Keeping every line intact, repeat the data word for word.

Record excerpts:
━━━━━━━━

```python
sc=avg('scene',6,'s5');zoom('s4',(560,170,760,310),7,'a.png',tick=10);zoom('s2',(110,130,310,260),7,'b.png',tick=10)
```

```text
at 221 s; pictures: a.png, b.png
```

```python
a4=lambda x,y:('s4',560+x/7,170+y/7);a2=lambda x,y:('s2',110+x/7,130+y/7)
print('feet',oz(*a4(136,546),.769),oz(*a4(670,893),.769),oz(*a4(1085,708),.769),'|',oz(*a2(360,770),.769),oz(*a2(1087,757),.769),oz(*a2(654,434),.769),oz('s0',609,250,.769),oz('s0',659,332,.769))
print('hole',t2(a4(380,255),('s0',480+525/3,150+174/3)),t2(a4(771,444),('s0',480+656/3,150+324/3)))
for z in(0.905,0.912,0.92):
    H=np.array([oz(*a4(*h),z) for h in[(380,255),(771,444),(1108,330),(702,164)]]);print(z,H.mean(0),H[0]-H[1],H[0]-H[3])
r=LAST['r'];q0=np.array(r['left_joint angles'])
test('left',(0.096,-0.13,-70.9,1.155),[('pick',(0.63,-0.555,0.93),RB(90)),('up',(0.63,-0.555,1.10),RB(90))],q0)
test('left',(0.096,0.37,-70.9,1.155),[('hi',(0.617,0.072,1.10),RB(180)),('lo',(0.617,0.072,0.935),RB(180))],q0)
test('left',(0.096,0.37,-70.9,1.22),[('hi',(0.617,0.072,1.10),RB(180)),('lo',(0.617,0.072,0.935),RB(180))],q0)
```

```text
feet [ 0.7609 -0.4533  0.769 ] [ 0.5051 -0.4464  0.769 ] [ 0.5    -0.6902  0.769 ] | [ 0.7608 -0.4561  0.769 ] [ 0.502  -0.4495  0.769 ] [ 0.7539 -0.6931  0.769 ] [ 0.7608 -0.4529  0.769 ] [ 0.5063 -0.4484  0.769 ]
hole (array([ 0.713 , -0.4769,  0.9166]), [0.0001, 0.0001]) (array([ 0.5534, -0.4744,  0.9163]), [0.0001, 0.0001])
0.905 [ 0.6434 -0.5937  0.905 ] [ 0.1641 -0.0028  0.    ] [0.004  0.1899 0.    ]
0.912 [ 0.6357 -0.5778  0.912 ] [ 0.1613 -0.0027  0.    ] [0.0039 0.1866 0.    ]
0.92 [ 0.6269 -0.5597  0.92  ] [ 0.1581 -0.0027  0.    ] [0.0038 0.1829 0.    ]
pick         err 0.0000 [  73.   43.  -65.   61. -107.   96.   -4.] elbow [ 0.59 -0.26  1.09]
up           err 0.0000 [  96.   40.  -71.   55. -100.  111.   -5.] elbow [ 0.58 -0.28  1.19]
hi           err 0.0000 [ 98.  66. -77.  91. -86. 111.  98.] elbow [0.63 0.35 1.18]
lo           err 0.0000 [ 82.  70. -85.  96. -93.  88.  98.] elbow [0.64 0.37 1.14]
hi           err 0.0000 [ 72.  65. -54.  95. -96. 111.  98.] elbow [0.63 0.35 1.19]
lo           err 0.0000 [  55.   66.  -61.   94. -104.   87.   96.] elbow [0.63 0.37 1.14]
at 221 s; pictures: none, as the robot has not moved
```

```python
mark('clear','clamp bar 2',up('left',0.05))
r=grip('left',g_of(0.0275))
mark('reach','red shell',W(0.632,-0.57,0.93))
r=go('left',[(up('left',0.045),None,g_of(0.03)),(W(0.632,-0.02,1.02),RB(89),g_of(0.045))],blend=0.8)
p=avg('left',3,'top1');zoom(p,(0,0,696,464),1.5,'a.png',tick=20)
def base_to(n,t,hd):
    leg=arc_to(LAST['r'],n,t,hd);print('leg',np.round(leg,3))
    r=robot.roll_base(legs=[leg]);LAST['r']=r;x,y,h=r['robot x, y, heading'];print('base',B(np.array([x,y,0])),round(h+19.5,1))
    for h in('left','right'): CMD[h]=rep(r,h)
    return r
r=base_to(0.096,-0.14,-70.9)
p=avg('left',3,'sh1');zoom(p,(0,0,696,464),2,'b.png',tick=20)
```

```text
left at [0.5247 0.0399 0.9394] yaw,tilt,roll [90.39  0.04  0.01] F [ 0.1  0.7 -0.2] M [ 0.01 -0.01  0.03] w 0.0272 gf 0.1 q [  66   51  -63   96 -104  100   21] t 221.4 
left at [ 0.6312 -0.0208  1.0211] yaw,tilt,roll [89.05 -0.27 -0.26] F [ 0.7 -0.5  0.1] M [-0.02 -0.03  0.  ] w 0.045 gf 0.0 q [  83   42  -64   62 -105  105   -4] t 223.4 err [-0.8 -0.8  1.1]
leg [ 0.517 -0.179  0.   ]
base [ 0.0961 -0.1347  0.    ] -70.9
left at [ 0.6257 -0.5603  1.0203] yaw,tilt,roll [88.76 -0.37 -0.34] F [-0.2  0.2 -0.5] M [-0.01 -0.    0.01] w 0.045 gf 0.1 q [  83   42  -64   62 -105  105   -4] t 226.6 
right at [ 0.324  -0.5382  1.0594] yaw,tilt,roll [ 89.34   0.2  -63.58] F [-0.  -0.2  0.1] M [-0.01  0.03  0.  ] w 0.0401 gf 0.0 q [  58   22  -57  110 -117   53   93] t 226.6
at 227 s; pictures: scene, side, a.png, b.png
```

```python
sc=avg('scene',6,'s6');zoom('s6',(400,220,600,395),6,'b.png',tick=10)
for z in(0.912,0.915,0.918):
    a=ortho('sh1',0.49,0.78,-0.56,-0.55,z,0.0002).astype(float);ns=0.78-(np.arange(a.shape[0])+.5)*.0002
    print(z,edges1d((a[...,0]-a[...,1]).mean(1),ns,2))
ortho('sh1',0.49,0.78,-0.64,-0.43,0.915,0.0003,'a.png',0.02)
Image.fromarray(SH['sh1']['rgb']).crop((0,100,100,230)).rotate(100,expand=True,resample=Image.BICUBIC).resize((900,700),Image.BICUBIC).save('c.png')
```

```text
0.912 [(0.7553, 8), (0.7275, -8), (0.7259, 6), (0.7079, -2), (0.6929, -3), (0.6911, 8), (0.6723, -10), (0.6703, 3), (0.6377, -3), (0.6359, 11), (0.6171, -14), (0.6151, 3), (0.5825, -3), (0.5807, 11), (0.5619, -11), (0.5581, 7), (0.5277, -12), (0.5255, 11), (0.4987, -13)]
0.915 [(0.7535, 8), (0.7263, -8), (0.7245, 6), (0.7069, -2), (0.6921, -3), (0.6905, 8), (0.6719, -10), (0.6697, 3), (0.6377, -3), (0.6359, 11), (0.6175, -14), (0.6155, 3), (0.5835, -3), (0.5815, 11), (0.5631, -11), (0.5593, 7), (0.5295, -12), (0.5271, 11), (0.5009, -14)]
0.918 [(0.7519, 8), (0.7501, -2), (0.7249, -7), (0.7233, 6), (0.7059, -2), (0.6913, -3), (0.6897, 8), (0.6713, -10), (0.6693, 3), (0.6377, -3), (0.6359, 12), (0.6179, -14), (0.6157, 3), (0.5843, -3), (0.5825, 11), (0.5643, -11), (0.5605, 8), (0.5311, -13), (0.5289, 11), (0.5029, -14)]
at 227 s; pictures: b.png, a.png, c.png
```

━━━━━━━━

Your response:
```python
sc=avg('scene',6,'s5');zoom('s4',(560,170,760,310),7,'a.png',tick=10);zoom('s2',(110,130,310,260),7,'b.png',tick=10)
```

```text
at 221 s; pictures: a.png, b.png
```

```python
a4=lambda x,y:('s4',560+x/7,170+y/7);a2=lambda x,y:('s2',110+x/7,130+y/7)
print('feet',oz(*a4(136,546),.769),oz(*a4(670,893),.769),oz(*a4(1085,708),.769),'|',oz(*a2(360,770),.769),oz(*a2(1087,757),.769),oz(*a2(654,434),.769),oz('s0',609,250,.769),oz('s0',659,332,.769))
print('hole',t2(a4(380,255),('s0',480+525/3,150+174/3)),t2(a4(771,444),('s0',480+656/3,150+324/3)))
for z in(0.905,0.912,0.92):
    H=np.array([oz(*a4(*h),z) for h in[(380,255),(771,444),(1108,330),(702,164)]]);print(z,H.mean(0),H[0]-H[1],H[0]-H[3])
r=LAST['r'];q0=np.array(r['left_joint angles'])
test('left',(0.096,-0.13,-70.9,1.155),[('pick',(0.63,-0.555,0.93),RB(90)),('up',(0.63,-0.555,1.10),RB(90))],q0)
test('left',(0.096,0.37,-70.9,1.155),[('hi',(0.617,0.072,1.10),RB(180)),('lo',(0.617,0.072,0.935),RB(180))],q0)
test('left',(0.096,0.37,-70.9,1.22),[('hi',(0.617,0.072,1.10),RB(180)),('lo',(0.617,0.072,0.935),RB(180))],q0)
```

```text
feet [ 0.7609 -0.4533  0.769 ] [ 0.5051 -0.4464  0.769 ] [ 0.5    -0.6902  0.769 ] | [ 0.7608 -0.4561  0.769 ] [ 0.502  -0.4495  0.769 ] [ 0.7539 -0.6931  0.769 ] [ 0.7608 -0.4529  0.769 ] [ 0.5063 -0.4484  0.769 ]
hole (array([ 0.713 , -0.4769,  0.9166]), [0.0001, 0.0001]) (array([ 0.5534, -0.4744,  0.9163]), [0.0001, 0.0001])
0.905 [ 0.6434 -0.5937  0.905 ] [ 0.1641 -0.0028  0.    ] [0.004  0.1899 0.    ]
0.912 [ 0.6357 -0.5778  0.912 ] [ 0.1613 -0.0027  0.    ] [0.0039 0.1866 0.    ]
0.92 [ 0.6269 -0.5597  0.92  ] [ 0.1581 -0.0027  0.    ] [0.0038 0.1829 0.    ]
pick         err 0.0000 [  73.   43.  -65.   61. -107.   96.   -4.] elbow [ 0.59 -0.26  1.09]
up           err 0.0000 [  96.   40.  -71.   55. -100.  111.   -5.] elbow [ 0.58 -0.28  1.19]
hi           err 0.0000 [ 98.  66. -77.  91. -86. 111.  98.] elbow [0.63 0.35 1.18]
lo           err 0.0000 [ 82.  70. -85.  96. -93.  88.  98.] elbow [0.64 0.37 1.14]
hi           err 0.0000 [ 72.  65. -54.  95. -96. 111.  98.] elbow [0.63 0.35 1.19]
lo           err 0.0000 [  55.   66.  -61.   94. -104.   87.   96.] elbow [0.63 0.37 1.14]
at 221 s; pictures: none, as the robot has not moved
```

```python
mark('clear','clamp bar 2',up('left',0.05))
r=grip('left',g_of(0.0275))
mark('reach','red shell',W(0.632,-0.57,0.93))
r=go('left',[(up('left',0.045),None,g_of(0.03)),(W(0.632,-0.02,1.02),RB(89),g_of(0.045))],blend=0.8)
p=avg('left',3,'top1');zoom(p,(0,0,696,464),1.5,'a.png',tick=20)
def base_to(n,t,hd):
    leg=arc_to(LAST['r'],n,t,hd);print('leg',np.round(leg,3))
    r=robot.roll_base(legs=[leg]);LAST['r']=r;x,y,h=r['robot x, y, heading'];print('base',B(np.array([x,y,0])),round(h+19.5,1))
    for h in('left','right'): CMD[h]=rep(r,h)
    return r
r=base_to(0.096,-0.14,-70.9)
p=avg('left',3,'sh1');zoom(p,(0,0,696,464),2,'b.png',tick=20)
```

```text
left at [0.5247 0.0399 0.9394] yaw,tilt,roll [90.39  0.04  0.01] F [ 0.1  0.7 -0.2] M [ 0.01 -0.01  0.03] w 0.0272 gf 0.1 q [  66   51  -63   96 -104  100   21] t 221.4 
left at [ 0.6312 -0.0208  1.0211] yaw,tilt,roll [89.05 -0.27 -0.26] F [ 0.7 -0.5  0.1] M [-0.02 -0.03  0.  ] w 0.045 gf 0.0 q [  83   42  -64   62 -105  105   -4] t 223.4 err [-0.8 -0.8  1.1]
leg [ 0.517 -0.179  0.   ]
base [ 0.0961 -0.1347  0.    ] -70.9
left at [ 0.6257 -0.5603  1.0203] yaw,tilt,roll [88.76 -0.37 -0.34] F [-0.2  0.2 -0.5] M [-0.01 -0.    0.01] w 0.045 gf 0.1 q [  83   42  -64   62 -105  105   -4] t 226.6 
right at [ 0.324  -0.5382  1.0594] yaw,tilt,roll [ 89.34   0.2  -63.58] F [-0.  -0.2  0.1] M [-0.01  0.03  0.  ] w 0.0401 gf 0.0 q [  58   22  -57  110 -117   53   93] t 226.6
at 227 s; pictures: scene, side, a.png, b.png
```

```python
sc=avg('scene',6,'s6');zoom('s6',(400,220,600,395),6,'b.png',tick=10)
for z in(0.912,0.915,0.918):
    a=ortho('sh1',0.49,0.78,-0.56,-0.55,z,0.0002).astype(float);ns=0.78-(np.arange(a.shape[0])+.5)*.0002
    print(z,edges1d((a[...,0]-a[...,1]).mean(1),ns,2))
ortho('sh1',0.49,0.78,-0.64,-0.43,0.915,0.0003,'a.png',0.02)
Image.fromarray(SH['sh1']['rgb']).crop((0,100,100,230)).rotate(100,expand=True,resample=Image.BICUBIC).resize((900,700),Image.BICUBIC).save('c.png')
```

```text
0.912 [(0.7553, 8), (0.7275, -8), (0.7259, 6), (0.7079, -2), (0.6929, -3), (0.6911, 8), (0.6723, -10), (0.6703, 3), (0.6377, -3), (0.6359, 11), (0.6171, -14), (0.6151, 3), (0.5825, -3), (0.5807, 11), (0.5619, -11), (0.5581, 7), (0.5277, -12), (0.5255, 11), (0.4987, -13)]
0.915 [(0.7535, 8), (0.7263, -8), (0.7245, 6), (0.7069, -2), (0.6921, -3), (0.6905, 8), (0.6719, -10), (0.6697, 3), (0.6377, -3), (0.6359, 11), (0.6175, -14), (0.6155, 3), (0.5835, -3), (0.5815, 11), (0.5631, -11), (0.5593, 7), (0.5295, -12), (0.5271, 11), (0.5009, -14)]
0.918 [(0.7519, 8), (0.7501, -2), (0.7249, -7), (0.7233, 6), (0.7059, -2), (0.6913, -3), (0.6897, 8), (0.6713, -10), (0.6693, 3), (0.6377, -3), (0.6359, 12), (0.6179, -14), (0.6157, 3), (0.5843, -3), (0.5825, 11), (0.5643, -11), (0.5605, 8), (0.5311, -13), (0.5289, 11), (0.5029, -14)]
at 227 s; pictures: b.png, a.png, c.png
```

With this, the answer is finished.